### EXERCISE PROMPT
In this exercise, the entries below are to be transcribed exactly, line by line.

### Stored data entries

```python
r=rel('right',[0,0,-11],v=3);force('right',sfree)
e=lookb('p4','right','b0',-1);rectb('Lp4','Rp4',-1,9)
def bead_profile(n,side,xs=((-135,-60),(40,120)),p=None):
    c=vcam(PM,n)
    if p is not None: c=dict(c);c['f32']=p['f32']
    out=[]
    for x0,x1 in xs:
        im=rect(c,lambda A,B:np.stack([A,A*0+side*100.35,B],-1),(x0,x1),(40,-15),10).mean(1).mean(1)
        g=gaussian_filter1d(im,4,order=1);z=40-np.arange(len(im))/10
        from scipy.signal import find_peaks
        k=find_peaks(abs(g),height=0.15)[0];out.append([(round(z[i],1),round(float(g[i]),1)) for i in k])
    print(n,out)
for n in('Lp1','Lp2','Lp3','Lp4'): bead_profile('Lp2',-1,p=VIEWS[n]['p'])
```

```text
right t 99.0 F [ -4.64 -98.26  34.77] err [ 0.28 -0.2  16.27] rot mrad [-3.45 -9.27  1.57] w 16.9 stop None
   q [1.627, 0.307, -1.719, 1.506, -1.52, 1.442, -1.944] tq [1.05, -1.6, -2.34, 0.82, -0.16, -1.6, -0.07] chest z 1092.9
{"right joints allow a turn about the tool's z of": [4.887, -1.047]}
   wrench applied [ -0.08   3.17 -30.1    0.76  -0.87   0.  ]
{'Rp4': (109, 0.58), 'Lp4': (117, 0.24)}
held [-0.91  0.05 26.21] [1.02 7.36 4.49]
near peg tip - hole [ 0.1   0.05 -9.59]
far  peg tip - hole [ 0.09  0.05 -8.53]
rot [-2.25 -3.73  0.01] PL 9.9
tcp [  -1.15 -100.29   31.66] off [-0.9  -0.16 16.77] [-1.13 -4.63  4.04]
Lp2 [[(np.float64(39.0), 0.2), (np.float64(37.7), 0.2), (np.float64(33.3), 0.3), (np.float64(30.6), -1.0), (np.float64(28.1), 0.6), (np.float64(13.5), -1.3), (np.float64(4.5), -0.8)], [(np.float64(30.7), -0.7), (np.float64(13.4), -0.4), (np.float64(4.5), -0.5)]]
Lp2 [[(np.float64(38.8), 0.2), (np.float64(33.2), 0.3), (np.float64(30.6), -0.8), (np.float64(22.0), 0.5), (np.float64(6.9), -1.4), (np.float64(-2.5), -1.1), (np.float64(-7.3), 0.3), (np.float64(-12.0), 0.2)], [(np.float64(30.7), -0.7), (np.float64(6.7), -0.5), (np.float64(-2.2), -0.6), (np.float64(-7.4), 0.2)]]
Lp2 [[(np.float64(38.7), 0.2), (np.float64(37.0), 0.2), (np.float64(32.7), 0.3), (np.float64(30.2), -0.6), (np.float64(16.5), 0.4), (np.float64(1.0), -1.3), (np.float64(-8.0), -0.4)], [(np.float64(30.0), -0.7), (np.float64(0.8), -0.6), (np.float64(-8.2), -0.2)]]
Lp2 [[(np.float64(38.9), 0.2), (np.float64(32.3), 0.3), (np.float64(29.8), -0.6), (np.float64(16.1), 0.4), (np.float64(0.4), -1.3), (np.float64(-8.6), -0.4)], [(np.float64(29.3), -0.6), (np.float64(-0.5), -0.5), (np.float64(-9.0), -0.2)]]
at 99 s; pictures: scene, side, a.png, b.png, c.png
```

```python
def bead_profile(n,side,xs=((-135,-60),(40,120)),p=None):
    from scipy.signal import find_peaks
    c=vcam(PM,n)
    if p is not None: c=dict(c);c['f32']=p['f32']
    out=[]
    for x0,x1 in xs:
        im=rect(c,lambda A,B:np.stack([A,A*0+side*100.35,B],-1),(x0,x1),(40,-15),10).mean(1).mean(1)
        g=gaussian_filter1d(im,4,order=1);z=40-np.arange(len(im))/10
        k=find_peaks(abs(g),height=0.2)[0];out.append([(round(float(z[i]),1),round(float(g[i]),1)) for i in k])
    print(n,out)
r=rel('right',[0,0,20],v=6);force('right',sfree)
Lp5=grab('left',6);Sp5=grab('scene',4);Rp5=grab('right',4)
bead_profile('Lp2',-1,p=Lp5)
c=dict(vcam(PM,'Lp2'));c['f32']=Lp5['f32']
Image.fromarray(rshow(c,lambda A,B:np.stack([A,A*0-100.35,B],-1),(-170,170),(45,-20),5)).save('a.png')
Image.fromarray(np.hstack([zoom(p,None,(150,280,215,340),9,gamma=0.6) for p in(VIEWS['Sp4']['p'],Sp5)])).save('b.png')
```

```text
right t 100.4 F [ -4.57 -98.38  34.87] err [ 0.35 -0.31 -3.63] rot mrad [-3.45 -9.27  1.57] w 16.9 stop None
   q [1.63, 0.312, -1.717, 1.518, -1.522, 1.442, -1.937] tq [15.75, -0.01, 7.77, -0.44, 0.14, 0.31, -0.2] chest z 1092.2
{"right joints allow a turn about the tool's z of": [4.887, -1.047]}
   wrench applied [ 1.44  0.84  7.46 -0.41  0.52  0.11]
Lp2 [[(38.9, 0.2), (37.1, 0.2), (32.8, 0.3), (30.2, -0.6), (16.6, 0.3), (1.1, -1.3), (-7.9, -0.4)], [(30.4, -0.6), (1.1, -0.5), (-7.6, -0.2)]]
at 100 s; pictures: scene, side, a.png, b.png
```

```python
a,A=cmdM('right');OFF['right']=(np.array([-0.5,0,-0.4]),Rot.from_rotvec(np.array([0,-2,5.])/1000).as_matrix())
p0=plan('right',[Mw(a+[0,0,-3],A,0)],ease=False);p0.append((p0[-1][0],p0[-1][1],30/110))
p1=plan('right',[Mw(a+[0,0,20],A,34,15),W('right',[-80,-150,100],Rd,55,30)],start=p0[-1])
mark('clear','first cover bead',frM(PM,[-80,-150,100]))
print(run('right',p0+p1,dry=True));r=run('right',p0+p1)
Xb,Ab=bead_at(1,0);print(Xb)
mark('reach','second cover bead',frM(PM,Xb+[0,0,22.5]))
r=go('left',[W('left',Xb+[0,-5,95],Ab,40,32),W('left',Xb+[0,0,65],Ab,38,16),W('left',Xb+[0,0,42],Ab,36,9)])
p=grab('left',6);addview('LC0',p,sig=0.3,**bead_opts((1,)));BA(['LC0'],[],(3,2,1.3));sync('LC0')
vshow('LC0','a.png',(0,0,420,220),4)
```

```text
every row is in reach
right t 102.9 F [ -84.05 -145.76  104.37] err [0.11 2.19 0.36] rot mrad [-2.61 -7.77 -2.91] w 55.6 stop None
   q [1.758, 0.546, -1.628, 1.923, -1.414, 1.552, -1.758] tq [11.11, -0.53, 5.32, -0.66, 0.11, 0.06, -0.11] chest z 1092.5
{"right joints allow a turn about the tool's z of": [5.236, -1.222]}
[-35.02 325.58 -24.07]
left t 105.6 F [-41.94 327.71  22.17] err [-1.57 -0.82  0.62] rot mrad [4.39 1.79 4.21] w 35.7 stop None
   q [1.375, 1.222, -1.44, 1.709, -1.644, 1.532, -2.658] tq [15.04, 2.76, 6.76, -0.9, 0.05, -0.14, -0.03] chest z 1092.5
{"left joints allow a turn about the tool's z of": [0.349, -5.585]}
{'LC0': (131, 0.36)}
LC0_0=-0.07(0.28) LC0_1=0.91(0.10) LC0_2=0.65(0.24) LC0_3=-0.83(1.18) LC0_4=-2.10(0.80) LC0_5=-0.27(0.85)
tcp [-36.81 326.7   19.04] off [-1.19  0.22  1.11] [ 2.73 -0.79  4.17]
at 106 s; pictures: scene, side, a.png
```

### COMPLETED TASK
```python
r=rel('right',[0,0,-11],v=3);force('right',sfree)
e=lookb('p4','right','b0',-1);rectb('Lp4','Rp4',-1,9)
def bead_profile(n,side,xs=((-135,-60),(40,120)),p=None):
    c=vcam(PM,n)
    if p is not None: c=dict(c);c['f32']=p['f32']
    out=[]
    for x0,x1 in xs:
        im=rect(c,lambda A,B:np.stack([A,A*0+side*100.35,B],-1),(x0,x1),(40,-15),10).mean(1).mean(1)
        g=gaussian_filter1d(im,4,order=1);z=40-np.arange(len(im))/10
        from scipy.signal import find_peaks
        k=find_peaks(abs(g),height=0.15)[0];out.append([(round(z[i],1),round(float(g[i]),1)) for i in k])
    print(n,out)
for n in('Lp1','Lp2','Lp3','Lp4'): bead_profile('Lp2',-1,p=VIEWS[n]['p'])
```

```text
right t 99.0 F [ -4.64 -98.26  34.77] err [ 0.28 -0.2  16.27] rot mrad [-3.45 -9.27  1.57] w 16.9 stop None
   q [1.627, 0.307, -1.719, 1.506, -1.52, 1.442, -1.944] tq [1.05, -1.6, -2.34, 0.82, -0.16, -1.6, -0.07] chest z 1092.9
{"right joints allow a turn about the tool's z of": [4.887, -1.047]}
   wrench applied [ -0.08   3.17 -30.1    0.76  -0.87   0.  ]
{'Rp4': (109, 0.58), 'Lp4': (117, 0.24)}
held [-0.91  0.05 26.21] [1.02 7.36 4.49]
near peg tip - hole [ 0.1   0.05 -9.59]
far  peg tip - hole [ 0.09  0.05 -8.53]
rot [-2.25 -3.73  0.01] PL 9.9
tcp [  -1.15 -100.29   31.66] off [-0.9  -0.16 16.77] [-1.13 -4.63  4.04]
Lp2 [[(np.float64(39.0), 0.2), (np.float64(37.7), 0.2), (np.float64(33.3), 0.3), (np.float64(30.6), -1.0), (np.float64(28.1), 0.6), (np.float64(13.5), -1.3), (np.float64(4.5), -0.8)], [(np.float64(30.7), -0.7), (np.float64(13.4), -0.4), (np.float64(4.5), -0.5)]]
Lp2 [[(np.float64(38.8), 0.2), (np.float64(33.2), 0.3), (np.float64(30.6), -0.8), (np.float64(22.0), 0.5), (np.float64(6.9), -1.4), (np.float64(-2.5), -1.1), (np.float64(-7.3), 0.3), (np.float64(-12.0), 0.2)], [(np.float64(30.7), -0.7), (np.float64(6.7), -0.5), (np.float64(-2.2), -0.6), (np.float64(-7.4), 0.2)]]
Lp2 [[(np.float64(38.7), 0.2), (np.float64(37.0), 0.2), (np.float64(32.7), 0.3), (np.float64(30.2), -0.6), (np.float64(16.5), 0.4), (np.float64(1.0), -1.3), (np.float64(-8.0), -0.4)], [(np.float64(30.0), -0.7), (np.float64(0.8), -0.6), (np.float64(-8.2), -0.2)]]
Lp2 [[(np.float64(38.9), 0.2), (np.float64(32.3), 0.3), (np.float64(29.8), -0.6), (np.float64(16.1), 0.4), (np.float64(0.4), -1.3), (np.float64(-8.6), -0.4)], [(np.float64(29.3), -0.6), (np.float64(-0.5), -0.5), (np.float64(-9.0), -0.2)]]
at 99 s; pictures: scene, side, a.png, b.png, c.png
```

```python
def bead_profile(n,side,xs=((-135,-60),(40,120)),p=None):
    from scipy.signal import find_peaks
    c=vcam(PM,n)
    if p is not None: c=dict(c);c['f32']=p['f32']
    out=[]
    for x0,x1 in xs:
        im=rect(c,lambda A,B:np.stack([A,A*0+side*100.35,B],-1),(x0,x1),(40,-15),10).mean(1).mean(1)
        g=gaussian_filter1d(im,4,order=1);z=40-np.arange(len(im))/10
        k=find_peaks(abs(g),height=0.2)[0];out.append([(round(float(z[i]),1),round(float(g[i]),1)) for i in k])
    print(n,out)
r=rel('right',[0,0,20],v=6);force('right',sfree)
Lp5=grab('left',6);Sp5=grab('scene',4);Rp5=grab('right',4)
bead_profile('Lp2',-1,p=Lp5)
c=dict(vcam(PM,'Lp2'));c['f32']=Lp5['f32']
Image.fromarray(rshow(c,lambda A,B:np.stack([A,A*0-100.35,B],-1),(-170,170),(45,-20),5)).save('a.png')
Image.fromarray(np.hstack([zoom(p,None,(150,280,215,340),9,gamma=0.6) for p in(VIEWS['Sp4']['p'],Sp5)])).save('b.png')
```

```text
right t 100.4 F [ -4.57 -98.38  34.87] err [ 0.35 -0.31 -3.63] rot mrad [-3.45 -9.27  1.57] w 16.9 stop None
   q [1.63, 0.312, -1.717, 1.518, -1.522, 1.442, -1.937] tq [15.75, -0.01, 7.77, -0.44, 0.14, 0.31, -0.2] chest z 1092.2
{"right joints allow a turn about the tool's z of": [4.887, -1.047]}
   wrench applied [ 1.44  0.84  7.46 -0.41  0.52  0.11]
Lp2 [[(38.9, 0.2), (37.1, 0.2), (32.8, 0.3), (30.2, -0.6), (16.6, 0.3), (1.1, -1.3), (-7.9, -0.4)], [(30.4, -0.6), (1.1, -0.5), (-7.6, -0.2)]]
at 100 s; pictures: scene, side, a.png, b.png
```

```python
a,A=cmdM('right');OFF['right']=(np.array([-0.5,0,-0.4]),Rot.from_rotvec(np.array([0,-2,5.])/1000).as_matrix())
p0=plan('right',[Mw(a+[0,0,-3],A,0)],ease=False);p0.append((p0[-1][0],p0[-1][1],30/110))
p1=plan('right',[Mw(a+[0,0,20],A,34,15),W('right',[-80,-150,100],Rd,55,30)],start=p0[-1])
mark('clear','first cover bead',frM(PM,[-80,-150,100]))
print(run('right',p0+p1,dry=True));r=run('right',p0+p1)
Xb,Ab=bead_at(1,0);print(Xb)
mark('reach','second cover bead',frM(PM,Xb+[0,0,22.5]))
r=go('left',[W('left',Xb+[0,-5,95],Ab,40,32),W('left',Xb+[0,0,65],Ab,38,16),W('left',Xb+[0,0,42],Ab,36,9)])
p=grab('left',6);addview('LC0',p,sig=0.3,**bead_opts((1,)));BA(['LC0'],[],(3,2,1.3));sync('LC0')
vshow('LC0','a.png',(0,0,420,220),4)
```

```text
every row is in reach
right t 102.9 F [ -84.05 -145.76  104.37] err [0.11 2.19 0.36] rot mrad [-2.61 -7.77 -2.91] w 55.6 stop None
   q [1.758, 0.546, -1.628, 1.923, -1.414, 1.552, -1.758] tq [11.11, -0.53, 5.32, -0.66, 0.11, 0.06, -0.11] chest z 1092.5
{"right joints allow a turn about the tool's z of": [5.236, -1.222]}
[-35.02 325.58 -24.07]
left t 105.6 F [-41.94 327.71  22.17] err [-1.57 -0.82  0.62] rot mrad [4.39 1.79 4.21] w 35.7 stop None
   q [1.375, 1.222, -1.44, 1.709, -1.644, 1.532, -2.658] tq [15.04, 2.76, 6.76, -0.9, 0.05, -0.14, -0.03] chest z 1092.5
{"left joints allow a turn about the tool's z of": [0.349, -5.585]}
{'LC0': (131, 0.36)}
LC0_0=-0.07(0.28) LC0_1=0.91(0.10) LC0_2=0.65(0.24) LC0_3=-0.83(1.18) LC0_4=-2.10(0.80) LC0_5=-0.27(0.85)
tcp [-36.81 326.7   19.04] off [-1.19  0.22  1.11] [ 2.73 -0.79  4.17]
at 106 s; pictures: scene, side, a.png
```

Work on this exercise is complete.